那些冒着生命伤害、远涉流沙到异域传法的高僧们,依照佛教教义的了解,就被称为菩萨。他们秉持的就是这种上求菩提、下化众生的精力。在丝绸之路崇高动的,除了香料、贵金属、奢靡品,另有佛陀的教导。来自犍陀罗的高僧们抱着拯救众人的抱负,进入新疆、敦煌、长安、洛阳、邺城,忍受天然情况的恶劣和文明的挑唆,渴望可以用佛法拯救众生。贵霜人竺法护世居敦煌,他来中土的目标就是宣传佛法,“志弘大路”。时人都称他为“敦煌菩萨”,他也自称“天竺菩萨昙摩罗察”。大概这就是犍陀罗文明的中心精力和理念。
在贵霜时期,菩萨在佛教和政治宣传中的作用突出出来。菩萨的位置被举高,随之而来的,菩萨像显现,成为犍陀罗佛教艺术极为紧张的体现主题和形貌目标。菩萨像的诞生很约莫比佛像晚。在菩萨像中,作为救世主的弥勒(Maitreya)菩萨也显现了。寻常看法以为,犍陀罗地区是弥勒信心的中央。弥勒带有剧烈的政治颜色,被赋予了极度紧张的位置。弥勒和转轮王的干系也变得紧张起来。带有“重生”意味的弥勒和带有“入灭”意味的涅槃,成为犍陀罗佛教艺术重点形貌的目标。在犍陀罗的菩萨像中,绝大大多都是弥勒菩萨像。
弥勒立像,多数会博物馆。弥勒菩萨打扮如贵霜年代的王子。
1980年,今斯瓦专程区(乌苌国,Udyāna)的一处佛塔遗址出土了乌苌国国王色那瓦尔摩(Senavarmā)于公元14年留下的犍陀罗语金卷,内里就提到了弥勒。弥勒作为佛教救世主以及将来佛,显如今贵霜君主迦腻色迦的货币上。迦腻色迦货币上的弥勒,是结跏趺坐的外貌,戴有耳环、臂钏,右手施无畏印,左手持瓶,周围用希腊字母写着“Metrago Boudo”(Maitreya Buddha,即“弥勒佛”)。值得注意的是,迦腻色迦货币上的弥勒,固然外型是菩萨,但被称为“佛”。这反应了弥勒的双重属性,一方面他是菩萨,但另一方面,他是将来佛,将在将来承继释迦牟尼的志业。迦腻色迦货币上,除了有弥勒造像,也有佛陀造像,可见两者是同时并存的。既然弥勒的外貌可以被铸造在货币上,也分析白最少在迦腻色迦统治时期(2世纪),弥勒信心以前取得了广泛的认同和王权的支持,最少在迦腻色迦年代,弥勒作为将来佛的看法,以前十分盛行了。弥勒带有剧烈的政治颜色。正由于云云,他跟佛教抱负君主转轮王的干系也变得极度紧张。迦腻色迦、梁武帝、隋文帝、武则天等,都在本人的政治操弄中使用弥勒信心和转轮王的干系作为实际兵器。

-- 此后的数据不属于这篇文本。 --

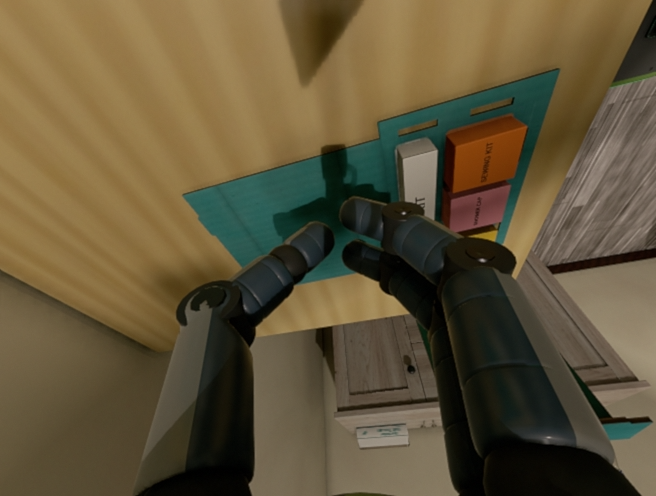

孔雀王朝的阿育王、希腊—巴克特里亚王朝的米南德一世、贵霜的迦腻色伽,在佛教文籍中屡屡被形貌为佛教转轮王。这一时期,佛教不仅具有宗教信心的实质,应该还带有政治熟悉外形的功效。弥勒崇拜显然是贵霜佛教的重点之一,这一点原始印度佛教并不具有。佛教的救世主跟其他宗教不同,佛教的释迦牟尼佛并不具有救世主功效,而普渡众生的救世主是将来佛弥勒。弥勒信心传入中国后,成为紧张的引导政治社会变革活动的实际,引发了数百年的政治怒潮。但是七世纪之后,中土的弥勒巨像镌刻衰落了,弥勒的位置下降,阿弥陀佛和观世音的位置上升,体现了佛教从政治天下退去的痕迹。

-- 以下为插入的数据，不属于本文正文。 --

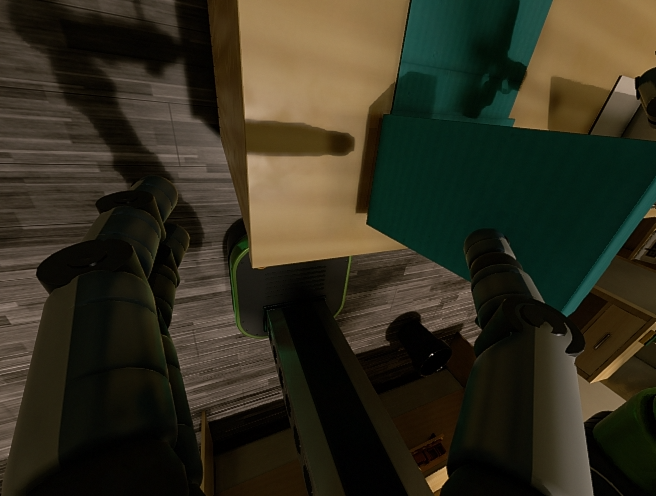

在犍陀罗美术中,有多量关于扶养、持戒、伶俐、摆脱的主题,几乎贯串整个犍陀罗艺术体系。佛教固然在犍陀罗衰落下去,但在东亚却牢牢站稳了脚跟。与其有关的宗教、文明和艺术,在中华文明的中心肠区包含洛阳、长安、大同、敦煌都生根抽芽。佛光照射之处,中国、日本和韩国的文明传统都产生了紧张的厘革,这种厘革成为文明遗产,留存至今。